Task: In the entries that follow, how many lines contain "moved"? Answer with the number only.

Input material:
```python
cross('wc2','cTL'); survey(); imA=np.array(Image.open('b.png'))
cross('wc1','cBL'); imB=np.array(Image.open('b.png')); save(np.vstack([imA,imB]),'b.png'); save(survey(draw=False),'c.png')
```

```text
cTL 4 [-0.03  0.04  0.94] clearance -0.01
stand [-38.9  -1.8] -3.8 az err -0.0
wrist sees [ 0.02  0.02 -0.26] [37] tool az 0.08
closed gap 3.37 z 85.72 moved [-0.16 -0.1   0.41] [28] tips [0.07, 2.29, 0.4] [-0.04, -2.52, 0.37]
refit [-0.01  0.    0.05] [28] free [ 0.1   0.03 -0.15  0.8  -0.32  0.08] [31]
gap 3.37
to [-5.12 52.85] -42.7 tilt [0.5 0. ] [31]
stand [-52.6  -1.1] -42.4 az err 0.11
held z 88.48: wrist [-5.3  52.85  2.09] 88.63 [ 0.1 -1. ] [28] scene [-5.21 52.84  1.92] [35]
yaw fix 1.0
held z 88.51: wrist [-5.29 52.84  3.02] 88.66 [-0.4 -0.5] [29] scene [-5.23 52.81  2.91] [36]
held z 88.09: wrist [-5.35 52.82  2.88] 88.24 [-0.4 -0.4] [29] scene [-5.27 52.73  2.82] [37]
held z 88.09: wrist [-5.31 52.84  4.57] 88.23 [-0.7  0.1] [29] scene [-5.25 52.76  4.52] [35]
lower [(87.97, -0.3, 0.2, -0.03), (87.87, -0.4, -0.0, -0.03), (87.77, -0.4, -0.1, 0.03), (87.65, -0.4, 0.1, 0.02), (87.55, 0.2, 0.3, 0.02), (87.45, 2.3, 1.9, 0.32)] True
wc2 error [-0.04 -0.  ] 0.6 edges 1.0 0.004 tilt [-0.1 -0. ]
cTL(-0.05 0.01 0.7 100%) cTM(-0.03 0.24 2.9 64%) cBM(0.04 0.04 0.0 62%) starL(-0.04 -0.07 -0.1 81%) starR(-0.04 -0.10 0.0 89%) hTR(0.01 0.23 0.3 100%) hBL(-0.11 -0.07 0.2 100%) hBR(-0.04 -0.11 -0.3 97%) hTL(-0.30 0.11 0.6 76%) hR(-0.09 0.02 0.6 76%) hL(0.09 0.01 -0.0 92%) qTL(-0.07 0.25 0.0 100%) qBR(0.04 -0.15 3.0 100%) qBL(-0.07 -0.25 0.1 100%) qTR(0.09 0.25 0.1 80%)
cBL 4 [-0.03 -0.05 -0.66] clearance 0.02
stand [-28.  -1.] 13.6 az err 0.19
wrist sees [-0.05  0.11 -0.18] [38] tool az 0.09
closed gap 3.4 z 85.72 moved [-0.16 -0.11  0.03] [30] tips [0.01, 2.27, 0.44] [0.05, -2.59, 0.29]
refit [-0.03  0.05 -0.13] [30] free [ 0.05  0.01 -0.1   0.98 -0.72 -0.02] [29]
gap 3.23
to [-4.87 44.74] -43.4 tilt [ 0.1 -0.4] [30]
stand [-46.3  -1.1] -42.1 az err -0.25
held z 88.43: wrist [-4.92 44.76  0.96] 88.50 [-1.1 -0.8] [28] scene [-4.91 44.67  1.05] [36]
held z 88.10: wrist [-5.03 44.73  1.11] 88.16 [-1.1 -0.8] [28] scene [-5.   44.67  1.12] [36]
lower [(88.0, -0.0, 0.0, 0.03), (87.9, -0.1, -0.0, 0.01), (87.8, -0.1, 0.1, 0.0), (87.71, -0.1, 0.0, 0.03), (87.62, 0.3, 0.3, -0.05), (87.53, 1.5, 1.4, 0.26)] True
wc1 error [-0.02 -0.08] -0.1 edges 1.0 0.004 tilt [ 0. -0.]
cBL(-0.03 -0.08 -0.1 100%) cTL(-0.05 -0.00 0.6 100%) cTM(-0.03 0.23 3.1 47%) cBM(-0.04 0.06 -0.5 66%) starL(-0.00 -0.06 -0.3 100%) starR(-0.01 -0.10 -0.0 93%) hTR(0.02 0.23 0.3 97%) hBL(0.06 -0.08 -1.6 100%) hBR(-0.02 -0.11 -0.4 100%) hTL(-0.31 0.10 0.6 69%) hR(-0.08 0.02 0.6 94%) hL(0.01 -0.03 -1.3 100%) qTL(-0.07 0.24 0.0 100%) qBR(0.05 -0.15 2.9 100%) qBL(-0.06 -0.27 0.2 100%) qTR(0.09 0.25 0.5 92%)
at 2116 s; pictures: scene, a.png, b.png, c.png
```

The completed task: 2